Great Outdoors Group
Great Outdoors Group, owner of sporting goods retailers Bass Pro Shops and Cabela’s, has a small exposure to Vietnam and China in its apparel segment, according to a buysider. The company’s solid free cash flow, robust liquidity position and its double B credit differentiate it from other retailers, the buysider said. The issuer’s USD 5bn first lien term loan due 2032 was last quoted at 97, down from near par prior to the April announcement, according to Markit.
Shipping
Atlas Air
Cargo airline Atlas Air’s business will be heavily impacted due to the reduction in international trade, said two buysiders. The airline is particularly exposed to trans-Pacific routes, said one of the buysiders, who noted that while Atlas could shift flying to other routes, overall levels of trade are expected to decline. Atlas’s USD 985m term loan due 2030 dropped from near par to 89.9/92.9 on the announcement before regaining some ground. The USD 850m 8.5% senior secured notes due 2030 traded from 101 to the low 90s, according to MarketAxess.

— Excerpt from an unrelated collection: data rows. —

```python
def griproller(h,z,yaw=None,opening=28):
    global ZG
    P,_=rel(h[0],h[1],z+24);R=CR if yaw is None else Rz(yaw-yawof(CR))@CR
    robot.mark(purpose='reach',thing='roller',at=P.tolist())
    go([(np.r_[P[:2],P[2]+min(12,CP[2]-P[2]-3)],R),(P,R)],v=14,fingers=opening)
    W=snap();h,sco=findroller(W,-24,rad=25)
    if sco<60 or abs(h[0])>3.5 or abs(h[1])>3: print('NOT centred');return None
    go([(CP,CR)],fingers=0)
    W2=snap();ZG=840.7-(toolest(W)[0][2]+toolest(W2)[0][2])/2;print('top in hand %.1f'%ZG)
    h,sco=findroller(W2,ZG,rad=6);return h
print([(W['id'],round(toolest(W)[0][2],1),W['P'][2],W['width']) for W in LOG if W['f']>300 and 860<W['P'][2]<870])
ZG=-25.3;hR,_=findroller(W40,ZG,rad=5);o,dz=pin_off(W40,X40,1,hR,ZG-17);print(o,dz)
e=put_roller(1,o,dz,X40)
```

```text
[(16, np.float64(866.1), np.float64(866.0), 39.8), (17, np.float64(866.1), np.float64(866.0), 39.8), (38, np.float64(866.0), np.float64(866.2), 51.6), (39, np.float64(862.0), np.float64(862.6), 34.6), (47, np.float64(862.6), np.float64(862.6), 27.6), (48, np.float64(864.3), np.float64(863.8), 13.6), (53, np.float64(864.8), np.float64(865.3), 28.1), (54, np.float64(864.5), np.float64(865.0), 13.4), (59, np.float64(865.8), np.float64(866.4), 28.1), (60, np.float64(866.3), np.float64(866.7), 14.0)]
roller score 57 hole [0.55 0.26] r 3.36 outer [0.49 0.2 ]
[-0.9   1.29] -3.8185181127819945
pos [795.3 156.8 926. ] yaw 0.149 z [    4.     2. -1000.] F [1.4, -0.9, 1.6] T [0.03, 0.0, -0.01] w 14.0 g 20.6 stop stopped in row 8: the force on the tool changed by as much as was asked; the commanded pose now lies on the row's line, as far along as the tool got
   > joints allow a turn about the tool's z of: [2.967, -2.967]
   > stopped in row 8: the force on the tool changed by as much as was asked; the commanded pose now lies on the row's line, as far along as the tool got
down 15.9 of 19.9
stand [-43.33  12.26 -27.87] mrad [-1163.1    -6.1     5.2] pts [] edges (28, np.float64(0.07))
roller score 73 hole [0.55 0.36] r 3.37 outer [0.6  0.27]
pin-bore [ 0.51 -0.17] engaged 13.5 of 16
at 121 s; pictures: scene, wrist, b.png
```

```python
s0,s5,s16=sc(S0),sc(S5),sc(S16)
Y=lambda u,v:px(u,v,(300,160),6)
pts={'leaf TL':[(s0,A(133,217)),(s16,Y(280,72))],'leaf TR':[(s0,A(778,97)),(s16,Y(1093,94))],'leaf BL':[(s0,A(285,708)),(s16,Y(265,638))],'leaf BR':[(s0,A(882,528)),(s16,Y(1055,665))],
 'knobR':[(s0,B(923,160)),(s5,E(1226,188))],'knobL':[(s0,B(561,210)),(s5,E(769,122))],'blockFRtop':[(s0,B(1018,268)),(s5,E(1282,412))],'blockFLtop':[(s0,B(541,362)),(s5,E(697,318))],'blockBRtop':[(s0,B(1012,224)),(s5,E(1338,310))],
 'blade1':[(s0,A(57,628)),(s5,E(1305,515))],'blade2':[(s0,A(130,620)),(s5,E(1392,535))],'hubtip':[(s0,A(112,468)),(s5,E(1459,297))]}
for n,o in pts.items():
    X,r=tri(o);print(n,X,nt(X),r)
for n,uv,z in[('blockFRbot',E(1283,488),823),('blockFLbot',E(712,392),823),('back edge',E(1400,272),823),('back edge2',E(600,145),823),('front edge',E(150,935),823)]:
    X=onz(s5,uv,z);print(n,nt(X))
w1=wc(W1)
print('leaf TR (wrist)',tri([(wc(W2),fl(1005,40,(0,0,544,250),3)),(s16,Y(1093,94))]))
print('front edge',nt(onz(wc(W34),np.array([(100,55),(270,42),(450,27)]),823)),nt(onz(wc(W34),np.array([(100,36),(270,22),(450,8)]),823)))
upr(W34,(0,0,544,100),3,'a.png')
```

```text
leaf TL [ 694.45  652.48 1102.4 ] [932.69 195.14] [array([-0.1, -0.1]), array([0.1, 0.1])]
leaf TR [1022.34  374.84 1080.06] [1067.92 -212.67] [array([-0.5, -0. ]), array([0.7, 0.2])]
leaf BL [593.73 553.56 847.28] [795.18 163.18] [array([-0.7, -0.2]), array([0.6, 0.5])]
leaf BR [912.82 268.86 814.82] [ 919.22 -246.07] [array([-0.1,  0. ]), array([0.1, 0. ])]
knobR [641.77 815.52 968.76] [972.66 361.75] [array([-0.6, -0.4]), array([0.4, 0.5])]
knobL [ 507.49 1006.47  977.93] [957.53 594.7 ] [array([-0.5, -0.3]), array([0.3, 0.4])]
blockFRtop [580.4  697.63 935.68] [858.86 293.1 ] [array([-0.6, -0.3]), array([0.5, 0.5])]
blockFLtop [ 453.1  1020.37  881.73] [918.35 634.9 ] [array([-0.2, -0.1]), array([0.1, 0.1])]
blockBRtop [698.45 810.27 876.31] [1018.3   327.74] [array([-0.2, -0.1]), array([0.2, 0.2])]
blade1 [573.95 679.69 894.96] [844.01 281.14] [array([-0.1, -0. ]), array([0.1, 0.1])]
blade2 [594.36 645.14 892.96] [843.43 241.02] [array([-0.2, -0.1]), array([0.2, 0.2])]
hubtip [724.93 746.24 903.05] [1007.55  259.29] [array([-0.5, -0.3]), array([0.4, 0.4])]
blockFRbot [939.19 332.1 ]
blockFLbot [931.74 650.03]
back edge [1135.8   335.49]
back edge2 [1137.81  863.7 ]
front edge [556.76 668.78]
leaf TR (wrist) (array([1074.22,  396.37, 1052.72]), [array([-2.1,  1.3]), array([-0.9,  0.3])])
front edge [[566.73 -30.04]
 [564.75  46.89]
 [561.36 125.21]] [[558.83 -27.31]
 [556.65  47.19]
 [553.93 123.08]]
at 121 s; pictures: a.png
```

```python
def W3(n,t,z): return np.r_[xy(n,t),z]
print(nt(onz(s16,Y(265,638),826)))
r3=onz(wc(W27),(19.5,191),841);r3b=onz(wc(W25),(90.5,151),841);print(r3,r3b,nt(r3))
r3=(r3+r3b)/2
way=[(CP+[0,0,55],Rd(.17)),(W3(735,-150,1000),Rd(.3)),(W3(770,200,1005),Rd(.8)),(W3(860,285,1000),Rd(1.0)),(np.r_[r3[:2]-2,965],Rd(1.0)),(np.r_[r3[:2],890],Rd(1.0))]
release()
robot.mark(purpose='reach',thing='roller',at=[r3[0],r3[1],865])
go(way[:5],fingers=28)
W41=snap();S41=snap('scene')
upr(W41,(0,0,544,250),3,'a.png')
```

Air Transport Services Group
Stonepeak Partners closed the buyout of air cargo operator Air Transport Services Group days after Liberation Day. ATSG’s business is much more domestically focused on Atlas Air’s, reducing the direct impact of a slow down on international trade, said a buysider. The issuer’s new USD 500m 7.25% senior secured notes due 2032 last traded at 99, according to MarketAxess.